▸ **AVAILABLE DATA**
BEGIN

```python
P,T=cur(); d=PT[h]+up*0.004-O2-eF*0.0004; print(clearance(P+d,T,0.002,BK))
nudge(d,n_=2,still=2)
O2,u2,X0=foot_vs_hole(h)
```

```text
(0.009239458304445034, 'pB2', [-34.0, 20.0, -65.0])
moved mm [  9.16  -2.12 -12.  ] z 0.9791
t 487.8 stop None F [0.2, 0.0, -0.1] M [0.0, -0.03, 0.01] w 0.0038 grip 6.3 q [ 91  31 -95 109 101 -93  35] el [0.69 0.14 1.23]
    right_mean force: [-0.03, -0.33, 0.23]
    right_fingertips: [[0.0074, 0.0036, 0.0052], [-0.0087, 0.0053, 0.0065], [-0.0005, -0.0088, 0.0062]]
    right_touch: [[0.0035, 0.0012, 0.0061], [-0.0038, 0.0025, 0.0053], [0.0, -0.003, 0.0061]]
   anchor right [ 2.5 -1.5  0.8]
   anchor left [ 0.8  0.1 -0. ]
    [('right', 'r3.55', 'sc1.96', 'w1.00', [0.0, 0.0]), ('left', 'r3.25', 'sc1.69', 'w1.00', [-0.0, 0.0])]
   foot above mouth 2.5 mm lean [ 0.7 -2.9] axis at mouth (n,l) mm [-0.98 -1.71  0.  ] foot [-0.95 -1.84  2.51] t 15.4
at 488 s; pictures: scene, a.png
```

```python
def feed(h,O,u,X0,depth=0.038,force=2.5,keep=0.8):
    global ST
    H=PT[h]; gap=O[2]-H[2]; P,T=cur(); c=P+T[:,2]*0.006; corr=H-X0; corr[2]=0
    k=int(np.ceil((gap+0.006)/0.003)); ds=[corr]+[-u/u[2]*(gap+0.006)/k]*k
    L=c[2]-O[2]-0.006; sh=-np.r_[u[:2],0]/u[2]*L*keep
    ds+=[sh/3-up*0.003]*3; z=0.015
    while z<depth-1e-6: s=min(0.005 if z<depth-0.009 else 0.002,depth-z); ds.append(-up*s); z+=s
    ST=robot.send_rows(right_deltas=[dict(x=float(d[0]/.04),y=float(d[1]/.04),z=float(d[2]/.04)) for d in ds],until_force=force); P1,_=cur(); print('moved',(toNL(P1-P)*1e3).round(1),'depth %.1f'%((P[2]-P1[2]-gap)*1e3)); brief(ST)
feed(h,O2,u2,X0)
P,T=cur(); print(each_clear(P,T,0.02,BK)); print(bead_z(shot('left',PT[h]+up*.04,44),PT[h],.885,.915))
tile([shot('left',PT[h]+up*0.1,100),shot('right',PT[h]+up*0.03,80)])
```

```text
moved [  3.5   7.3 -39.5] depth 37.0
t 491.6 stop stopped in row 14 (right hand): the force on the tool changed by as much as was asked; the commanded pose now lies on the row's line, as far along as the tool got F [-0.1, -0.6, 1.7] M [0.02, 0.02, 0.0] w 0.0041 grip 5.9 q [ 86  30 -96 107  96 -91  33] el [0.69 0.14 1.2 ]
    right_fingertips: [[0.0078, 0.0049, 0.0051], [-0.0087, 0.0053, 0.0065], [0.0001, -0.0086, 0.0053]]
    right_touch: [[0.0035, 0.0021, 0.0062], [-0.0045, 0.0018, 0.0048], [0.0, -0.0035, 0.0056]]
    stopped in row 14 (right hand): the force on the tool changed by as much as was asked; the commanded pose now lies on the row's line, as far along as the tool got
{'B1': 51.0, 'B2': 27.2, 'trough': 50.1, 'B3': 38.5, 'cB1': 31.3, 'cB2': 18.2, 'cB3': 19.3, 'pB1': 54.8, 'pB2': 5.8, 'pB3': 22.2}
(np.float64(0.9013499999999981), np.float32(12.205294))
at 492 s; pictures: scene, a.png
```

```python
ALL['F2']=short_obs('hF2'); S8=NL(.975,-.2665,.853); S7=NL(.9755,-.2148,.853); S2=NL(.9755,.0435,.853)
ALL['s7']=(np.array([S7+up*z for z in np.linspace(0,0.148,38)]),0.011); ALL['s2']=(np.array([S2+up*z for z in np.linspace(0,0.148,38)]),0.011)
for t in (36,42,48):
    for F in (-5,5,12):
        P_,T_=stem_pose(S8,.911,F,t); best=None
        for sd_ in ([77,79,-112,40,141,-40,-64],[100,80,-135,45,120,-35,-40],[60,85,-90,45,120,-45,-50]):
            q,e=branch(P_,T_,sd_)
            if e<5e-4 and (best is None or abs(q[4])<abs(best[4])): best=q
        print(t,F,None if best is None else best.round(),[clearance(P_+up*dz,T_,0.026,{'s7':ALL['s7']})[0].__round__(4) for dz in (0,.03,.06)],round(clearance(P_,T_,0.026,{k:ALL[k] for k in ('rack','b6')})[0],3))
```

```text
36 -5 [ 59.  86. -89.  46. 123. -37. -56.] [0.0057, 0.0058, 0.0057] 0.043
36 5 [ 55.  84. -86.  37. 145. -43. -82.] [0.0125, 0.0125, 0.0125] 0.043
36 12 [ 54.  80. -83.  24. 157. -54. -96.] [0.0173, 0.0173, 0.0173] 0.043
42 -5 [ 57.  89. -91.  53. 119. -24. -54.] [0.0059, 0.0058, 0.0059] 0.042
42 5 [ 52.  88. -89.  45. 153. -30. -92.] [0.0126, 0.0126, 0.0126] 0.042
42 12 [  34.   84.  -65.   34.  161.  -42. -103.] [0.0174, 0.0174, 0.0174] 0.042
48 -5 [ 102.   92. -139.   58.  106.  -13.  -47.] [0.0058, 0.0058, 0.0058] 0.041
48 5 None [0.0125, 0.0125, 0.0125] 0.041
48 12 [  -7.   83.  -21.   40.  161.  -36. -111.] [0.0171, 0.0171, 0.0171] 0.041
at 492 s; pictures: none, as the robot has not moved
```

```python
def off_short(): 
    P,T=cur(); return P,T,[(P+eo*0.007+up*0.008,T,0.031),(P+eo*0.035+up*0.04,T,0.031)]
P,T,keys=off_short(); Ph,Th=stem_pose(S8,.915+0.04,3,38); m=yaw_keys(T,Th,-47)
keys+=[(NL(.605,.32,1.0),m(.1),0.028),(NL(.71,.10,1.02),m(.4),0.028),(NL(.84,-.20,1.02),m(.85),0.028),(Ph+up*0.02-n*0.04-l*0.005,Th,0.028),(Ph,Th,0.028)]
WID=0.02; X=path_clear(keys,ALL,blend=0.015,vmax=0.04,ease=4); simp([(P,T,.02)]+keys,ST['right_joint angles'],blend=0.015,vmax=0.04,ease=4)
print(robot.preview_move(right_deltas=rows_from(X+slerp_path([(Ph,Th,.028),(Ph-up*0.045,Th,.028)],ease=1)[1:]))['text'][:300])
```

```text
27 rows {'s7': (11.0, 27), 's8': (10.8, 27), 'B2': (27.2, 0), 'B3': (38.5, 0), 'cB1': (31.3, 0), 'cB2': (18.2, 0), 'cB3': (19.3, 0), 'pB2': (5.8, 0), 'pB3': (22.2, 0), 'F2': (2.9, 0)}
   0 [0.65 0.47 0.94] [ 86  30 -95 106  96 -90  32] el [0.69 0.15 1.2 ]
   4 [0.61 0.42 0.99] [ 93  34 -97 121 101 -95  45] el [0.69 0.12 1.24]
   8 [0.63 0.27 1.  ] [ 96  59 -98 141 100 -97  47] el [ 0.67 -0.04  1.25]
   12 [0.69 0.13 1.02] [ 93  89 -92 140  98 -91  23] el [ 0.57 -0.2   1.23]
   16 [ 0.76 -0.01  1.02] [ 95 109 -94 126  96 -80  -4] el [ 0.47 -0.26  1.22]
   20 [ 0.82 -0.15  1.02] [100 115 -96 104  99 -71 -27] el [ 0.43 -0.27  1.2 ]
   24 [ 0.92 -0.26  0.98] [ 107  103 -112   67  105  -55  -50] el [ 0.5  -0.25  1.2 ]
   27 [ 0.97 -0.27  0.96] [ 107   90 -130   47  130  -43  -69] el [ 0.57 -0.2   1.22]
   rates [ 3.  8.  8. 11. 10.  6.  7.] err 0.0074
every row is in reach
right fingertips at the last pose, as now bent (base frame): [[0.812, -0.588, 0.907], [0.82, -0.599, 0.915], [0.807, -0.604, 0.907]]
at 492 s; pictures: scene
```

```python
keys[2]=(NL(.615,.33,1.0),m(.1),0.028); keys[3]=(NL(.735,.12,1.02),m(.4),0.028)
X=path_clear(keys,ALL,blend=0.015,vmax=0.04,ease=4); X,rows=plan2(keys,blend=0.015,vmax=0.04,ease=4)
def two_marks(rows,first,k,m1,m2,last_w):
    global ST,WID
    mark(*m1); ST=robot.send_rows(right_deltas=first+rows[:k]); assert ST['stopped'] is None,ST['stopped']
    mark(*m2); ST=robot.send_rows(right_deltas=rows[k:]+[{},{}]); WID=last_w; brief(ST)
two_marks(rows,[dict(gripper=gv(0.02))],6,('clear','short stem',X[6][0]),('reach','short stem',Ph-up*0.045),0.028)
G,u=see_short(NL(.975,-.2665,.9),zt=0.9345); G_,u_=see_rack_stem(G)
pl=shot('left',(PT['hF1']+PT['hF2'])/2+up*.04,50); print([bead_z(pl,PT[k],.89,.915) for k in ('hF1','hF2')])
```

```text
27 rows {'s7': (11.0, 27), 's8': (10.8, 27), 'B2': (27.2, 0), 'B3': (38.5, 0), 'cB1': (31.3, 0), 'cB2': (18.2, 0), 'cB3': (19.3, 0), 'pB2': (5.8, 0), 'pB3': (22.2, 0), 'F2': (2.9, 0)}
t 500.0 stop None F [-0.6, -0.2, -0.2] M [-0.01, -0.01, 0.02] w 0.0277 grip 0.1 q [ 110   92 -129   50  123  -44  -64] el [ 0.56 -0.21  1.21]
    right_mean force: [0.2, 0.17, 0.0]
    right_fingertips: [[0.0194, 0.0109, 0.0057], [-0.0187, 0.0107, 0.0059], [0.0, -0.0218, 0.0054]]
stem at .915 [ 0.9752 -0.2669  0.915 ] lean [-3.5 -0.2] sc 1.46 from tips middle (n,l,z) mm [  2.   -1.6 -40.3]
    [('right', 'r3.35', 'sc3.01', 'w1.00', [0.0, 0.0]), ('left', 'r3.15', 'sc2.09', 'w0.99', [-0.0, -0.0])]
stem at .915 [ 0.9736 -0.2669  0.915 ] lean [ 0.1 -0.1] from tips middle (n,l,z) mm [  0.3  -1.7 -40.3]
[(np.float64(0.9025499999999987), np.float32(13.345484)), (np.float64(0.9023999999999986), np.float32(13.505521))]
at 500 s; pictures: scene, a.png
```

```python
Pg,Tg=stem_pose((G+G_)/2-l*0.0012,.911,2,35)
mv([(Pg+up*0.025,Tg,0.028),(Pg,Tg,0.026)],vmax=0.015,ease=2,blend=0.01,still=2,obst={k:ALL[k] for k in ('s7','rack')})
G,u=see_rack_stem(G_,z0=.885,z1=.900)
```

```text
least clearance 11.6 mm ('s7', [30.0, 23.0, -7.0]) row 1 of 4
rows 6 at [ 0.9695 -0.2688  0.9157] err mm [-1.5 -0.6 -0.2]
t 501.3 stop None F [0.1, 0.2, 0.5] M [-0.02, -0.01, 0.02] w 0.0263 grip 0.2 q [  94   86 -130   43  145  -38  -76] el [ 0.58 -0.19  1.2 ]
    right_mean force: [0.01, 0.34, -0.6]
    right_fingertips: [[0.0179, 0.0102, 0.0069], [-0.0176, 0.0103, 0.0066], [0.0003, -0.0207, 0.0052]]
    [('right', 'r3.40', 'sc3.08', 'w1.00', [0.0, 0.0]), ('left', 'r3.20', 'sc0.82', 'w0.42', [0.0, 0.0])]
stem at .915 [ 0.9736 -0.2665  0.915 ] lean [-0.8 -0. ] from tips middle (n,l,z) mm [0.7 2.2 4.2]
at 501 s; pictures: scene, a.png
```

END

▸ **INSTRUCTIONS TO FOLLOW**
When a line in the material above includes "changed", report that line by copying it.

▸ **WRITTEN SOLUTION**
t 491.6 stop stopped in row 14 (right hand): the force on the tool changed by as much as was asked; the commanded pose now lies on the row's line, as far along as the tool got F [-0.1, -0.6, 1.7] M [0.02, 0.02, 0.0] w 0.0041 grip 5.9 q [ 86  30 -96 107  96 -91  33] el [0.69 0.14 1.2 ]
    stopped in row 14 (right hand): the force on the tool changed by as much as was asked; the commanded pose now lies on the row's line, as far along as the tool got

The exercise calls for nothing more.